What I find absurd about pawn shops are the customers who come in to a given store, find a given item, nitpick about why it is somehow not to their liking, and then make broad sweeping proclamations about the profession in general without really having a clue as to the complexity of the job. It sort of reminds me of the pimple-faced comic book experts wanting to argue with the author of a series about why a given super hero held his super weapon in the wrong hand in frame 6, page 15 of issue 62.
To run a pawn shop, you have to be the jack of all trade wares and general merchandise. You have to know high to low quality, multitudes of types, countless brands, sizes, attachments, and fittings.
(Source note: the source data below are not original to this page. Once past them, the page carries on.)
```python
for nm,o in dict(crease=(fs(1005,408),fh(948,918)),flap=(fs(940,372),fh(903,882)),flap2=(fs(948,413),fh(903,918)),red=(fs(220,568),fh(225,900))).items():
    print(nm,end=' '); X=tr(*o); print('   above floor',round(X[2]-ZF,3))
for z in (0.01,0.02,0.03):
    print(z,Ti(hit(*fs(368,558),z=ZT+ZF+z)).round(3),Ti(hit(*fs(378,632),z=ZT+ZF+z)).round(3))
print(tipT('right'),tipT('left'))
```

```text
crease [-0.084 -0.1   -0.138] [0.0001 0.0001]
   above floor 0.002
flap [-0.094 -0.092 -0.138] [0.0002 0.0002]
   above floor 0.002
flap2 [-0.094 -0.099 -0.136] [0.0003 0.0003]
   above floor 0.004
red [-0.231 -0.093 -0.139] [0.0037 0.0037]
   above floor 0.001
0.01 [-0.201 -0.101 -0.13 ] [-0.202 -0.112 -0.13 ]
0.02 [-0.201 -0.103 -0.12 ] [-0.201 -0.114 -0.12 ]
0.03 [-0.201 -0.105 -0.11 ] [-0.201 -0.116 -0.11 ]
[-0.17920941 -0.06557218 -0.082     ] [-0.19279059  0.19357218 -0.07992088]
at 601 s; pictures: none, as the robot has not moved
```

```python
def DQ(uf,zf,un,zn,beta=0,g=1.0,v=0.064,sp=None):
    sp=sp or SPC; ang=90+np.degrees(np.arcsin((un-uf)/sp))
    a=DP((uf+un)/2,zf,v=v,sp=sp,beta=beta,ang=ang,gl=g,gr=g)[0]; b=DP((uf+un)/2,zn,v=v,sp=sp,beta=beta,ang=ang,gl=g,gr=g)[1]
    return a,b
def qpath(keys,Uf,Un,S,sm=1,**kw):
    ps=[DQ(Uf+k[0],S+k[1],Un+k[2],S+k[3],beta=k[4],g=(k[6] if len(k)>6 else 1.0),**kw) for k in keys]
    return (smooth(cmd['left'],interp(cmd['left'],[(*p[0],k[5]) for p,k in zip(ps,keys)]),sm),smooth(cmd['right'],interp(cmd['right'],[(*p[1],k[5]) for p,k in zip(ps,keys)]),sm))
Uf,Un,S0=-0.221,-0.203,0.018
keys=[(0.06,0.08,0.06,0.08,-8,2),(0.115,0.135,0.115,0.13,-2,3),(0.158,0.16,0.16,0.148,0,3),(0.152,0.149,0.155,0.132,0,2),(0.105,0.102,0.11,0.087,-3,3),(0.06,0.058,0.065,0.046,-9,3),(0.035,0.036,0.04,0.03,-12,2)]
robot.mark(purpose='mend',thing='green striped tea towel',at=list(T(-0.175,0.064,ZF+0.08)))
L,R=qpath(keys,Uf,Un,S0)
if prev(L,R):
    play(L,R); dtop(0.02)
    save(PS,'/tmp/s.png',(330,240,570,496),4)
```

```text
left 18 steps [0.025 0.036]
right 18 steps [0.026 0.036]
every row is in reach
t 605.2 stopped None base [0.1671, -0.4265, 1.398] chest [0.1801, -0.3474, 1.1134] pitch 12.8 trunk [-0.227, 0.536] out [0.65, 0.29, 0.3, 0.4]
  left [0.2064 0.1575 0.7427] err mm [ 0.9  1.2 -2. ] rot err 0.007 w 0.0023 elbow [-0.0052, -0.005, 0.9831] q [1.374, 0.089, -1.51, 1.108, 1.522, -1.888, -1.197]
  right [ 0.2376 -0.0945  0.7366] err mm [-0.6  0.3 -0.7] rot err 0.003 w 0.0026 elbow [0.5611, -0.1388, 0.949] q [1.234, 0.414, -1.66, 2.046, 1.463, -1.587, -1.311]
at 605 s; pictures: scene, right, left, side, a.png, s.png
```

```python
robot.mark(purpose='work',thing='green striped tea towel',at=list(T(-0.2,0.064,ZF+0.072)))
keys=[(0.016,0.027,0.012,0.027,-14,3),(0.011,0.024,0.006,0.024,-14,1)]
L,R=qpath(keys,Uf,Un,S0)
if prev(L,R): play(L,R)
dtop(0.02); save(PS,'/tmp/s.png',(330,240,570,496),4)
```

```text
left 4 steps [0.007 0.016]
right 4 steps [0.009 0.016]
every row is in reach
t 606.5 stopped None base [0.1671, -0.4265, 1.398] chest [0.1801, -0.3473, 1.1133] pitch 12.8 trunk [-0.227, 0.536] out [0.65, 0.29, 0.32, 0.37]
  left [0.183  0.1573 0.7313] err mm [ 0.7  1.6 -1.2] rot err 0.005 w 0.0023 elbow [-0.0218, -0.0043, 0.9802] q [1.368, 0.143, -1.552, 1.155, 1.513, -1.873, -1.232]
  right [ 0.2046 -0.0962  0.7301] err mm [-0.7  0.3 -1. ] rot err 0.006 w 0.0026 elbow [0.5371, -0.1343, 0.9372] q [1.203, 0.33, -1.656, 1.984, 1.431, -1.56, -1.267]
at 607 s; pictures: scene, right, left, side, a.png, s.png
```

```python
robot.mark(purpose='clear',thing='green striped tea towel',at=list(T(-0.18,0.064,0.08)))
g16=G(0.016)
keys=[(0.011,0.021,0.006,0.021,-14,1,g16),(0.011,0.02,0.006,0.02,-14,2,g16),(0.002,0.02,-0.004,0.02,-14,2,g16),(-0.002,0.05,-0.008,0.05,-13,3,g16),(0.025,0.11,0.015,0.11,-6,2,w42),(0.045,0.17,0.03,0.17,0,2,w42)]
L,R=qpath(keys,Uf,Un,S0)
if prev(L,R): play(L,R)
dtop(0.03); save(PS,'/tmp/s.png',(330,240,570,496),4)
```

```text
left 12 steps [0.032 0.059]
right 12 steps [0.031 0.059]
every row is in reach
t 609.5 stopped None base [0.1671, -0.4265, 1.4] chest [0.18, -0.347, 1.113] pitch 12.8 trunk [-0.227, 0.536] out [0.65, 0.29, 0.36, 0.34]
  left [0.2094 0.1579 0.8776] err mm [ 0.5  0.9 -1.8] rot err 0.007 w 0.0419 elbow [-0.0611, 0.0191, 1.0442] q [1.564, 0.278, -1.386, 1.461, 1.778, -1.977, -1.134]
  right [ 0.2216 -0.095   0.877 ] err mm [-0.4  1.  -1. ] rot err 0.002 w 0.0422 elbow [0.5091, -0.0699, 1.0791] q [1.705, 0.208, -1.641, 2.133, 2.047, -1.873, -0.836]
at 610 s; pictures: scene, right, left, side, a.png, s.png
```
You have to know consumer trends (if you are good). You have to know your customer base and a huge percentage of your customer base thinks you are an idiot who paid nothing for the stuff for sale (sounds genius to me, but that isn't how it works) and who should sell it for just about nothing as well.
Pawn shops are heavily regulated in Texas, the location of the OP, subject to being audited by at least 4 different government agencies (-1 if you don't sell guns).
Suffice it to say, there isn't a broker alive who knows all values about all grades of all variants of all models of all types of product that may come through the front door. However, I will say this. Compared to most other industries, pawn shops are one of the most lucrative businesses around. You see a lot of banks, eateries, retails stores, etc. folding up shop, but not pawn shops. Contrary to the generalizations of the OP, people running pawn shops (not necessarily the clerks, but managers and owners) are some of the most diverse thinking people you will find who have to control a tremendous amount of variable information on a daily basis that changes on a daily basis. It is truly an amazing business.